Ricorda il cinque novembre

Alla fine di Luccacomicsandgames è giusto fare una riflessione. Propio oggi, il cinque novembre è il giorno ricordato dal fumetto V for Vendetta  di Alan Moore e David Lloyd. Il cinque novembre è il giorno in cui Guy Fawkes tentò di far saltare il parlamanto inglese, il giono delle polveri. Il protagonista della storia a fumetti – da cui e poi stato tratto un film dalle tematiche un po’ meno forti -, nominato solamente e sempre come V, è un terrorista, si muove in uno pseudopresente fascista ed è critico tanto con le autorità quanto con gli uomini sottomessi, quelli che non sanno dire no.

“Cosi’ proprio non va, vero? E non serve dare la colpa del calo nel lavoro a una cattiva amministrazione… Anche se, in effetti l’amministrazione è pessima. Non usiamo eufemismi l’amministrazione è terribile. Abbiamo avuto una sfilza di malversatori, imbroglioni, bugiardi e maniaci che hanno preso una sfilza di decisioni catastrofiche. È un fatto assodato. Ma chi li ha eletti? Sei stato tu! Tu che hai nominato queste persone! Tu che hai dato loro il potere di prendere decisioni per te! Per quanto ammetto che si possa fare un errore una volta, fare gli stessi errori letali un secolo dopo l’altro mi sembra pura e semplice premeditazione. Hai incoraggiato questi incompetenti criminali che hanno ridotto a un inferno la tua vita lavorativa. Hai accettato i loro ordini senza sollevare dubbi. Hai permesso loro di riempire il tuo spazio di macchine pericolose. Dovevi soltanto dire NO! Non hai spina dorsale. Non hai orgoglio. Non sei più un elemento prezioso per l’azienda. Tuttavia sarò generoso. Ti saranno concessi due anni per mostrarmi un miglioramento.

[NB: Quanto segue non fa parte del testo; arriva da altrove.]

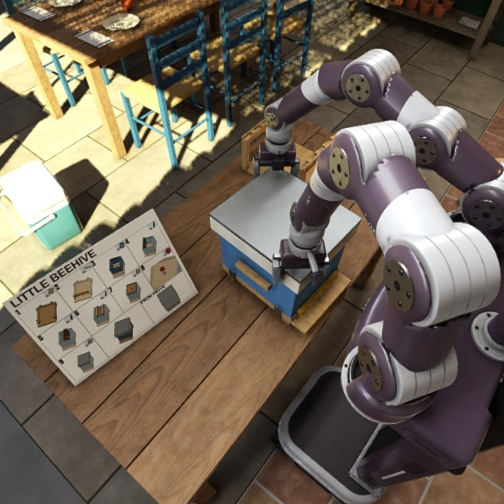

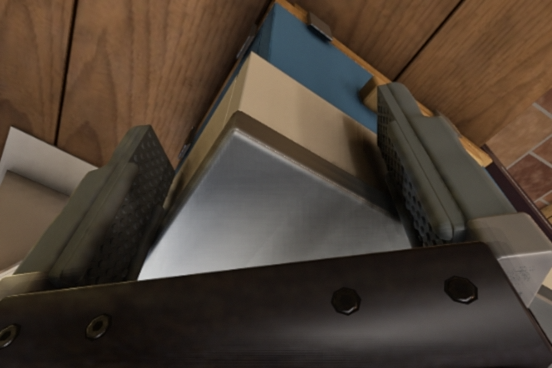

Se alla fine del periodo sarai ancora restio a fare tentativi… Sarai liquidato. Questo è tutto puoi tornare al tuo lavoro. Le trasmissioni saranno riprese al più presto possibile.”

Alan Moore ci dice, facendo recitare – grazie ai pennelli del suo collaboratore – un pezzo di vaudeville il suo protagonista, che, chi vive una vita che non gli appartiene prende parte a un vile cabaret. Un framento, in particolare, nella pièce in rima fotografa perfettamente lo stato d’animo di chi è costretto a qualcosa che non gli va:

“Chi non vuole soggiacere

dovrà indossare una guêpière

e ballare tutte le sere

in questo vile cabaret”.

A trent’anni dall’uscita di questo capolavoro letterario, le tematiche sono sempre attualissime. Banalmente chi ha partecipato agli incontri sia della parte comics che della parte games della manifestazione lucchese sopracitata si è accorto di una differenza abissale di professionalità, di competenza e di passione tra le due parti che – stando a quanto recita il nome del festival – dovrebbero essere paritarie. La parte games è una manifestazione internazionale di livello, durante la quale tutto funziona e gli autori e gli avventori hanno la sensazione di partecipare a qualcosa di grande e di unico e di organizzato. In questa parte si nota anche la presenza, non solo di giochi in scatola o di videogames o di sfilate di cosplay, ma anche della letteratura di genere e delle serie televisive e dell’illustrazione con la I maiuscola. Mentre nella sezione comics l’approssimazione, talvolta, addirittura offende maestri e case editrici che, fino all’avvento dei “games”, hanno fatto la fortuna e tenuto in piedi la kermesse permettendogli di raggiungere vette record di presenze come in questa edizione appena conclusa.